En la ciudad de Bogotá y otras regiones destacadas del país, los índices de inseguridad son aterradores. La circulación de armas sin permiso supera ya los cinco millones y según informe de Small Arms Survey, “en el país había 4.971.000 armas en manos de civiles para el año 2017”. El Distrito Capital cada día se ve situado y amenazado por los delincuentes que en la mayoría de los casos están armados sin importarles si tienen o no permiso para portarlas. Las estadísticas son alarmantes. No se diga de las ahora frecuentes balaceras que dan cuenta los medios locales que tienen al borde del colapso a la ciudadanía. Si ésta pensaba salir después de la pandemia, las plomaceras recurrentes la tienen dudando y al final deciden no hacerlo.
En la reciente Encuesta de Percepción y Victimización de la Cámara de Comercio de Bogotá, quedó claro que el objeto más apetecido y buscado por los atracadores son los aparatos celulares, que ya en varios casos le ha costado la vida a su titular. No cabe duda, a pesar del aislamiento por efectos del Covid 19 que se creería que mejorara la percepción de seguridad resulta lo contrario, la inseguridad es el principal problema que aqueja a los residentes de la ciudad capital.
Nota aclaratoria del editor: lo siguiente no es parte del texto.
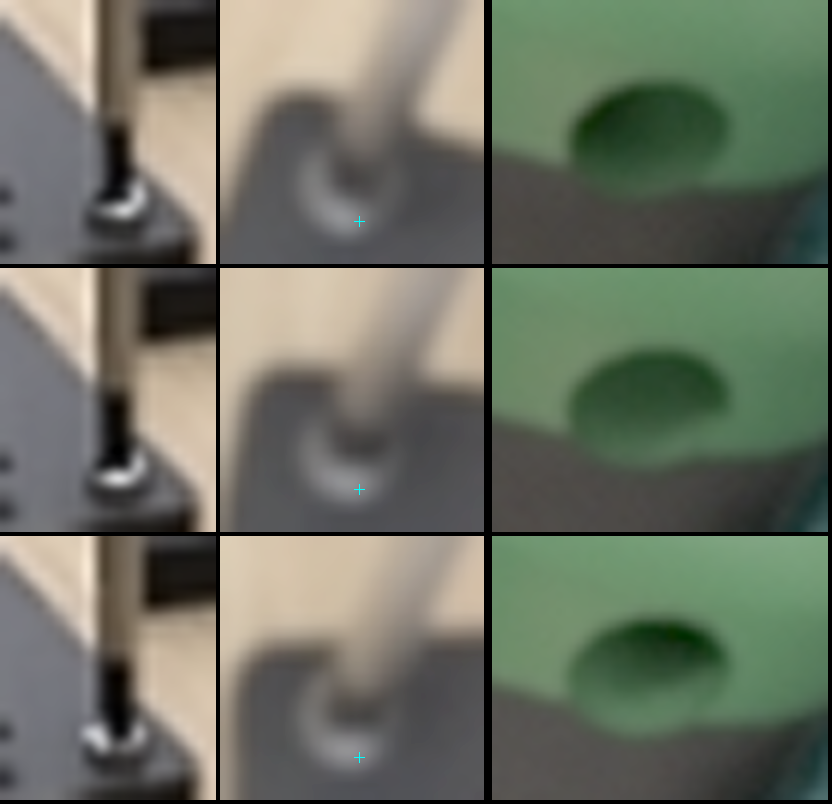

Hoy, acorde con la información entregada por el Departamento de Control de Comercio de armas, municiones y explosivos (DCCA) hay 281.360 permisos aprobados para el porte legal de armas. Las personas naturales con autorización ascienden a 191.172, mientras que 90.188 lo son para personas jurídicas, mientras que los bandidos poseen más de cinco millones de armas.
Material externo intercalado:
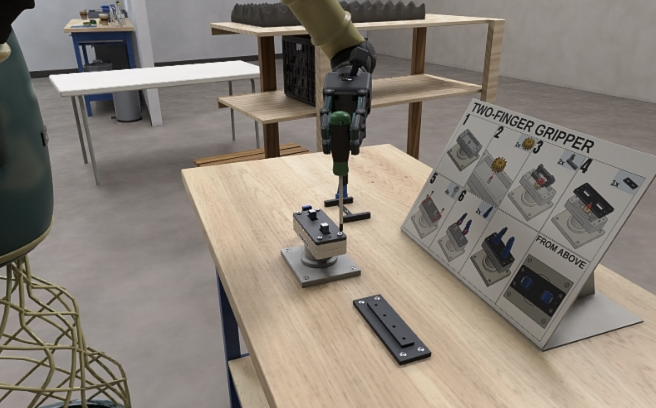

Es evidente, que a quienes se tiene que desarticular es a los hampones que son los causantes de exponer a grave riesgo a los ciudadanos. No se trata tampoco de armar a la ciudadanía en general como quieren caricaturizar a la senadora María Fernanda Cabal, quien con el representante Christian Garcés radicaron interesante iniciativa para restablecer, en un grupo reducido de personas, el porte, para poder ejercer la legítima defensa en situaciones de riesgo inminente y/o en el evento de exposición de su propia vida. Baste saber el costo de un arma para concluir que no está al alcance de toda persona, pero a los detractores ojalá no les ocurra lo que le sucedió al Tino Asprilla, atracado y recién robado, sin tener con que defenderse y con el inminente riesgo de perder la vida o, peor aún, como le pasó al técnico Luis Fernando Montoya a quien por robarle el dinero retirado en cajero automático lo dejaron lisiado de por vida.
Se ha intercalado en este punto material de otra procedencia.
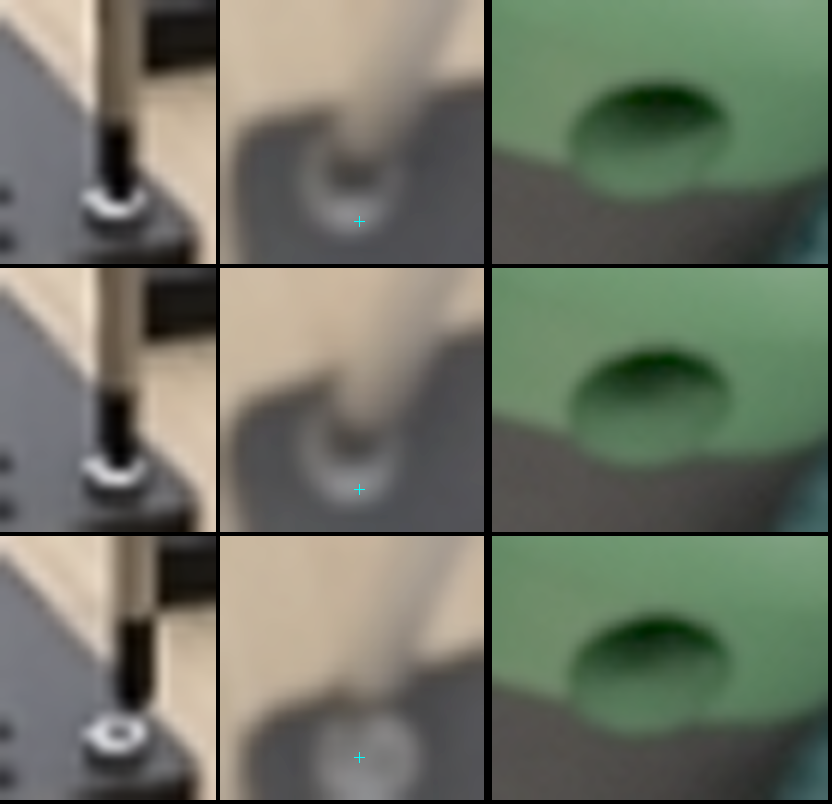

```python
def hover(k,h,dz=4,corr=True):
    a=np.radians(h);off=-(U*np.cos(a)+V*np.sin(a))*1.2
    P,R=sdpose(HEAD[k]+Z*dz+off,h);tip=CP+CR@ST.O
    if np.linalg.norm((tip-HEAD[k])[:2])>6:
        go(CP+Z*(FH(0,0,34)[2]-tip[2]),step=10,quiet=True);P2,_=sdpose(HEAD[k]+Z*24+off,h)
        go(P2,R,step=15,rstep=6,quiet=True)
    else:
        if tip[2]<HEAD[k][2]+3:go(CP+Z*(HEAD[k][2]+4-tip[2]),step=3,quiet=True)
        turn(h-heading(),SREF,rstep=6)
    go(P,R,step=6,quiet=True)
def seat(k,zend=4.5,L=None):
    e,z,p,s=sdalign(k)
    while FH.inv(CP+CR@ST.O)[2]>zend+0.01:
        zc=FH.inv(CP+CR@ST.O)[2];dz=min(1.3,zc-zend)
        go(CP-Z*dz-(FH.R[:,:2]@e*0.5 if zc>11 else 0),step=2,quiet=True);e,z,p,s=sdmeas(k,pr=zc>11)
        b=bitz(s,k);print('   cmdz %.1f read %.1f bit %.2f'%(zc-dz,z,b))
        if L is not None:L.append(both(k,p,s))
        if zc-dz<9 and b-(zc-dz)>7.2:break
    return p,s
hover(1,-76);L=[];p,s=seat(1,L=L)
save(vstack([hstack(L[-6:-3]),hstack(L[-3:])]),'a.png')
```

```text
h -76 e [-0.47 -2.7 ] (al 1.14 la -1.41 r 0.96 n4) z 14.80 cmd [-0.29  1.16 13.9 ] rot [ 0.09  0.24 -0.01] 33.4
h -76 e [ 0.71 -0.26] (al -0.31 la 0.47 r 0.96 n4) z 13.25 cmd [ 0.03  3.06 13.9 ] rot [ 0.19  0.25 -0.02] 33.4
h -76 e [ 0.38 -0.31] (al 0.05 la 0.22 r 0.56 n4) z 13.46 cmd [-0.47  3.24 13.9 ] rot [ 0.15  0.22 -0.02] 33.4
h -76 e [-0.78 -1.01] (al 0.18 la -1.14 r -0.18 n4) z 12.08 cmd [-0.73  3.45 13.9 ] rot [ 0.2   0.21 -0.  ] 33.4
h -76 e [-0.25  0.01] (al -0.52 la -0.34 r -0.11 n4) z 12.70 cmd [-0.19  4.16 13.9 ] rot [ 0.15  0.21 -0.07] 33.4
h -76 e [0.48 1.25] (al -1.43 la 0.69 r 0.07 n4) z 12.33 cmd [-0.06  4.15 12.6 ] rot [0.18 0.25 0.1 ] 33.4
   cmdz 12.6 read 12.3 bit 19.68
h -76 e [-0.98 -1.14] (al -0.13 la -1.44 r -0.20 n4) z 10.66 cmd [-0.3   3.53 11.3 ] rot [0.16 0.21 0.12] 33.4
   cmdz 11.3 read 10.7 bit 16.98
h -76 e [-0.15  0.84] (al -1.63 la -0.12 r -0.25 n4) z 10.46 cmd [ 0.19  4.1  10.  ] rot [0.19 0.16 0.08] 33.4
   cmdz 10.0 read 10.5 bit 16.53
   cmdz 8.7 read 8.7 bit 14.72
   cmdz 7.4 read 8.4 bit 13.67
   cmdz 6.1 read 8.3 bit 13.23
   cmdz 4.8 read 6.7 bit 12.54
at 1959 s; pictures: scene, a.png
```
Hemos sido testigos que el desarme ha sido de las personas de bien, pues la criminalidad no entrega las armas, ni requiere de salvoconductos para utilizarlas en el ataque contra los ciudadanos inermes, luego si el Estado tiene la obligación de proteger la vida, honra y bienes de los ciudadanos, su misión constitucional de protección al derecho de seguridad personal también se consigue permitiendo el porte y tenencia de armamento, en condiciones rigurosas para el otorgamiento de los salvoconductos.
Pildorita. Recordemos, próximo 6 de abril se conocerán los fundamentos en que la Fiscalía sustentará la solicitud de preclusión en el caso del expresidente Alvaro Uribe Vélez.